This is a picture of the interior of Links house, in “The Legend of Zelda: A Link to the Past”. It’s the first room in the game. It looks very good. I will attempt to analyze what they have done to achieve this – what techniques have been applied, and why. Some techniques has been used because they are great artists – and some techniques have been used, because the SNES has very little memory.
First, a little bit about the SNES. The old game consoles got hardware-support for tiles. This means two things; Re-using small pieces of graphics was easily achieved – as the console can flip the tiles horizontally, and vertically, without consuming more memory. The only console in sale today, that still makes use of this – is the Nintendo DS.
A screen consists of a grid of tiles. When you look at a grid with 8×8 spacing, you can easily tell that the tiles are being reused. In some places, you’ll see variations that are achieved by just flipping every other tile.
The floor is the simplest pattern in this scene. It is made out of two tiles, simply alternating each other. One can also create this pattern as one 16×16 tile.
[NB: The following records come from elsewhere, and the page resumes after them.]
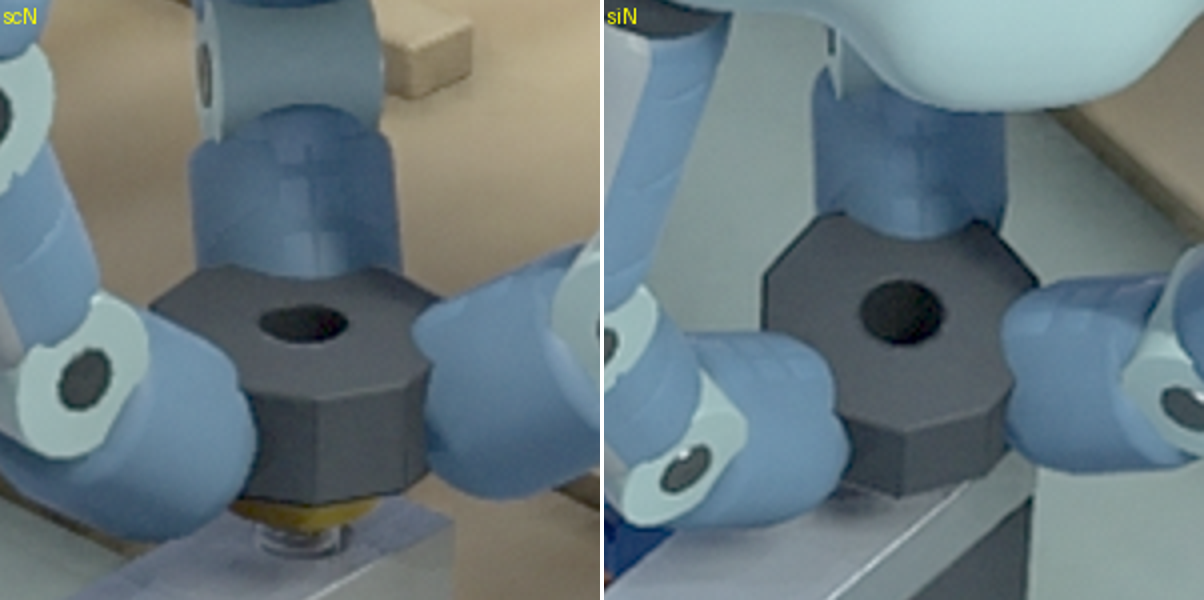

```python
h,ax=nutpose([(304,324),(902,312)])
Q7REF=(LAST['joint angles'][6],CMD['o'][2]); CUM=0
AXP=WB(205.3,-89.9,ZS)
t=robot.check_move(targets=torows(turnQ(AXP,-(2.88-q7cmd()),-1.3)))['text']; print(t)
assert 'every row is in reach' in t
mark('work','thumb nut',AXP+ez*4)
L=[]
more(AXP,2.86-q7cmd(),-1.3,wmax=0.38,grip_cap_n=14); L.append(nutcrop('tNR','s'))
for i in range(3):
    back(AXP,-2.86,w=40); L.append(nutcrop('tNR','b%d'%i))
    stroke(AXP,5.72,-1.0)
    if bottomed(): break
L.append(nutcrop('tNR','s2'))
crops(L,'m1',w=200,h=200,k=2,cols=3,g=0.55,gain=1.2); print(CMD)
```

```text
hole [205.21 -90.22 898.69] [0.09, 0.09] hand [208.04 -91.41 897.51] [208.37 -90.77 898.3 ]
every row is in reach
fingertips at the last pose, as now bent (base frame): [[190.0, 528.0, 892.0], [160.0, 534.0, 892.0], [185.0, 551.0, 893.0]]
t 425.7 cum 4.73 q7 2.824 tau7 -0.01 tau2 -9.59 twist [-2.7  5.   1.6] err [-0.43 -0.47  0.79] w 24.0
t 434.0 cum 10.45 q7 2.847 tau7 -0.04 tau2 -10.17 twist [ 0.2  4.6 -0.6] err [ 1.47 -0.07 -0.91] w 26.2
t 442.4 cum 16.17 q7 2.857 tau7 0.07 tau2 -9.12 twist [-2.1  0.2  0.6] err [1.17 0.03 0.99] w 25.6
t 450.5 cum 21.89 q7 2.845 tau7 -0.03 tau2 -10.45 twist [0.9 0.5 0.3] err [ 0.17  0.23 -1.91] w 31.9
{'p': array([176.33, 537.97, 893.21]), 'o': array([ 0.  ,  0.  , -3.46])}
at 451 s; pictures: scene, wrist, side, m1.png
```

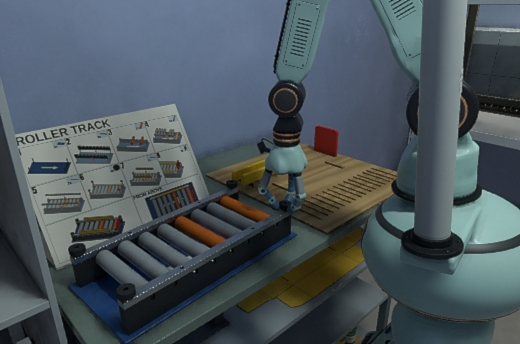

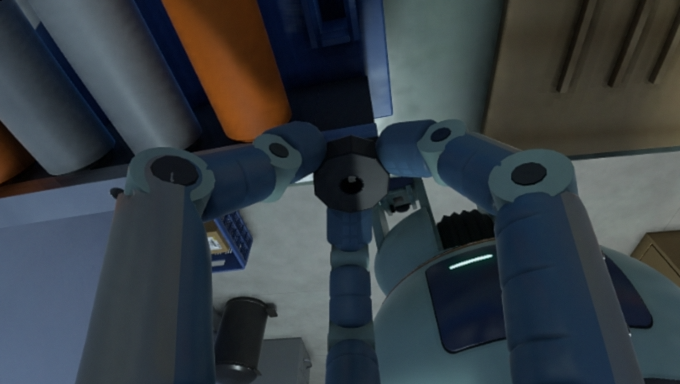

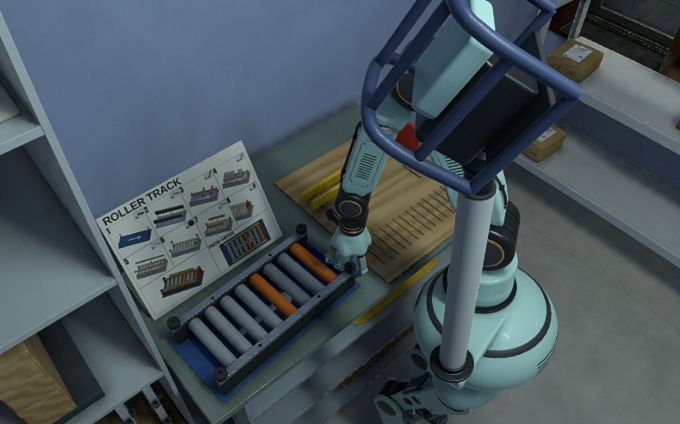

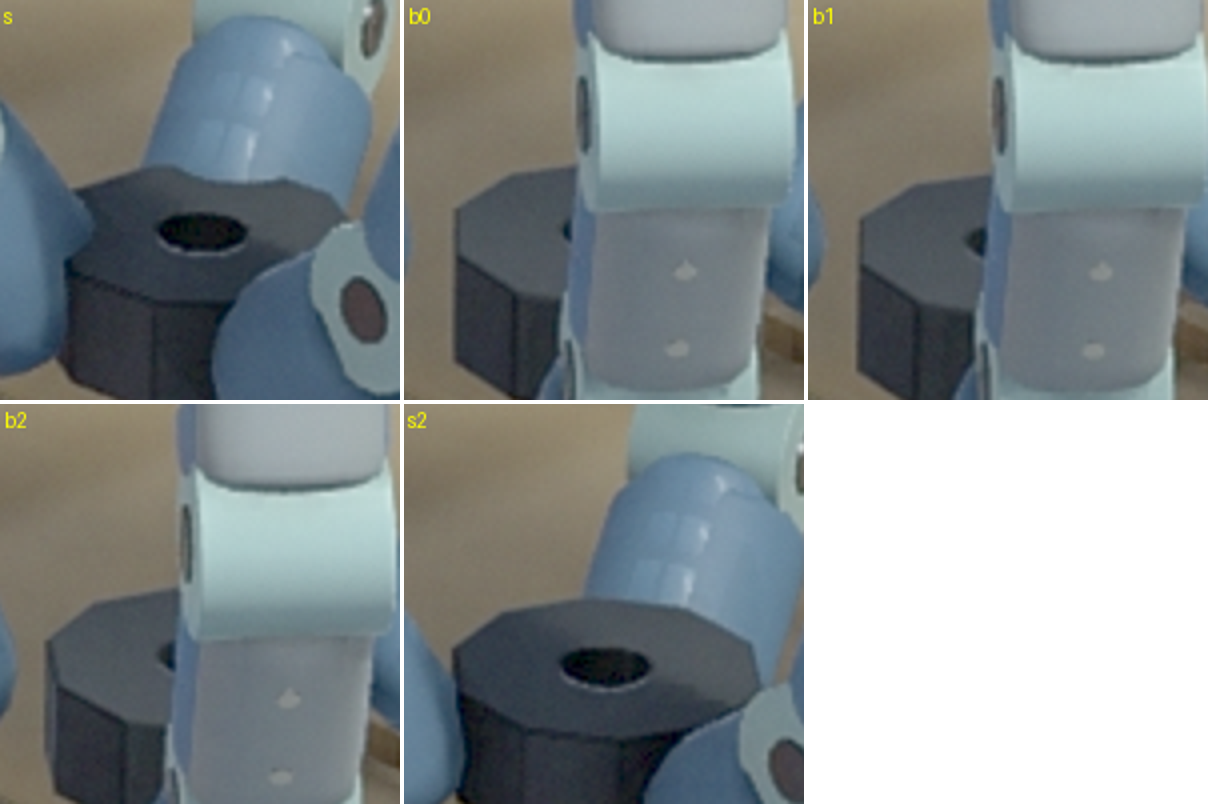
The bed is fairly simple. It consists of 6 tiles. The bed is symmetrical, so the right side is just repeating the same tiles as the left side, but flipped horizontally. Rows 2-4 are identical.
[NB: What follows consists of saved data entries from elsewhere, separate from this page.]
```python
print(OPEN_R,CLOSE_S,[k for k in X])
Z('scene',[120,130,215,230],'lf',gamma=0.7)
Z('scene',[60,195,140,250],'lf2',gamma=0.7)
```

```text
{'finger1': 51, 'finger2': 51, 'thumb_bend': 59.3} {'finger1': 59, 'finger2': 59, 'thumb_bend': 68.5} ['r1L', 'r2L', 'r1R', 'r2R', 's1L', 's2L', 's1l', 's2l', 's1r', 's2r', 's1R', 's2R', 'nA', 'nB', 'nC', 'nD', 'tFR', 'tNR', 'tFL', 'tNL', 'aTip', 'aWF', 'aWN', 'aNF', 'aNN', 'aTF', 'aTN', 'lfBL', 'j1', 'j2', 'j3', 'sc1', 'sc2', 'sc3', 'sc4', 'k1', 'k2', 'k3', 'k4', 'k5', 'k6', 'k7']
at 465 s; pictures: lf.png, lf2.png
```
This cares to demonstrate some of the limitations the graphic artists were working under. Even though the game looks very good, it’s needless to say that the artist would be able to create more detail if he wasn’t confined to the limitation of maximum X tiles in the tileset. We now know that the bed is symmetrical, because of technical limitations – and not because the artist thought it was the best way to draw a bed. You will find this literally everywhere in 16-bit era games.
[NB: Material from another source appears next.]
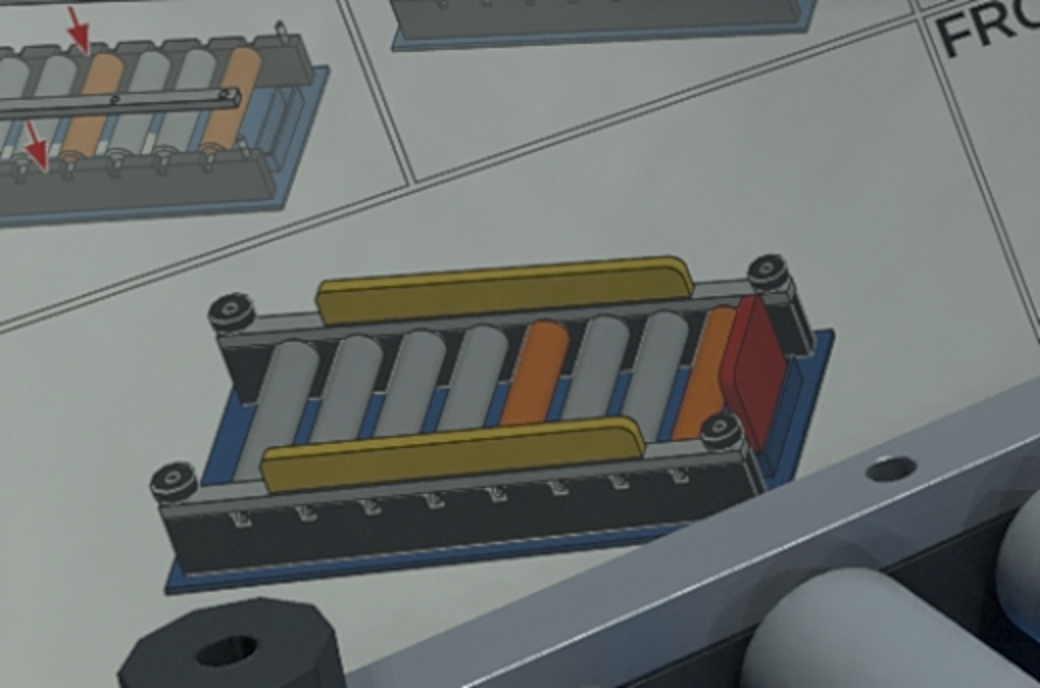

It still looks good, but it was also a sacrifice to make room for more art. Unless you are making graphics for a platform with strict limitations on how detailed your graphics can be – you should remember that this is not a compromise you need to deal with. You may chose to do so, for your own reasons – e.g. you want to mimic the 16-bit era graphics more accurately. But you don’t have to. You’re free to ignore it.